Les couleurs de l'oubli

 

Nous avons l’art disait Nietzsche pour éviter que la vérité ne nous détruise. Mais quelle vérité ?

La vérité du regard qui se voile, la vérité de l’oubli, la vérité du geste qui hésite, de l’absence ?

Nous avons l’art pour éviter que l’illusion des apparences ne nous détruise. Ne vous

détruise. Ne détruise notre commune humanité, en traçant, entre vous et nous, entre toi et

moi, une distance qui repousse dans l’ombre, l’abandon et l’exclusion, ceux à qui nous ne

disons pas Tu parce que nous croyons qu’ils ont perdu la capacité de dire Je, et de se vivre.
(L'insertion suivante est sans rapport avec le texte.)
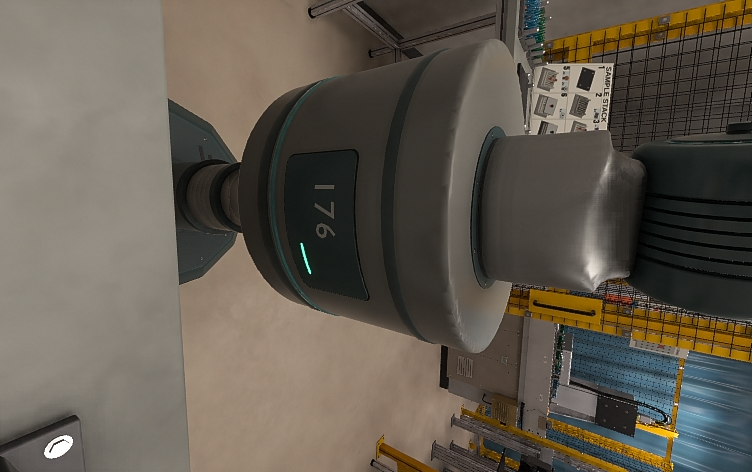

Le pari sur la personne fait apparaître la personne. La certitude froide de l’observation la

fait disparaître. Sans le dialogue avec une mère, aucun enfant ne parlerait. Sans la parole

et la peinture et le pinceau et le temps donné, aucun de ces éclats de couleurs ne serait

devant nos yeux.

Le silence appelle le silence. La distance, la distance. L’indifférence, l’indifférence.

Ces tableaux racontent l’histoire d’une relation. Cristallisée dans la lumière. Hors du temps.

 Jean Claude Ameisen et François Arnold

 

Juliette

Juliette, malgré son grand âge, était restée une petite fille romantique,

enfoncée dans un fauteuil roulant trop grand pour elle.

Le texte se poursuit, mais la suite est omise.